Imagem ilustrativa da imagem O confessionário vai ao divã

Apesar dos nomes mudados, o filme de fato conta a história desse artista (interpretado por Tom Schilling), do nazismo ao regime comunista na Alemanha Oriental, quando ele se cansa do realismo socialista e migra para o vanguardismo da metade ocidental do país. O caminho que percorre é o da própria história da arte – do classicismo ao conceitual, do expressionismo à arte pop – em uma existência que combina trauma coletivo e individual.

O roteiro, em voltas e reviravoltas, consegue capturar certa essência dos tempos sobre os quais se debruça, especialmente ao traçar o retrato da juventude da época. As contradições da sociedade alemã nos tempos do nazismo, com seu espirito humanista alterado pelo fascínio por Hitler, contribuem para a divisão do país no pós-guerra e para a confusão moral daquele período. Neste quadro, von Donnersmarck não consegue evitar a contaminação de seu psicodrama histórico por certo maniqueísmo e de alguma superficialidade dos personagens. E na paleta de cores da dramaturgia, faltam tons de cinza para equilibrar um painel que, em nível moral, parece dominado pelo branco da inocência juvenil e da integridade artística, e pelo preto do mal mais monstruoso, sem meios tons.

Os alemães, virtuosos em muitas áreas do conhecimento (entre elas o design de mobiliário), poderiam muito bem ter criado algum móvel que fosse meio confessionário, meio divã.

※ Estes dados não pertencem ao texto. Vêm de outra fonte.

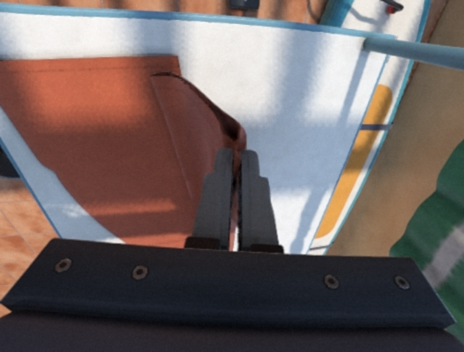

Assim estariam perfilados, lado a lado diante da plateia, os traumas, culpas e pecados de sua história. Evidentemente seus autores seriam os principais investidores e consumidores desta peculiar peça de mobília, a julgar por este e mais algumas dezenas de títulos.

Porque eles, os autores, mesmo quando falta um aprofundamento mais teórico e sobra ambição, como no caso deste “Nunca Deixe de Lembrar”, sabem que não é necessário desviar o olhar do horror, mas sim capturá-lo em uma tela, seja de pintura , seja de cinema. É por isso que o filme surge também como reflexão sobre a relevância crucial do mistério das artes. De qualquer arte.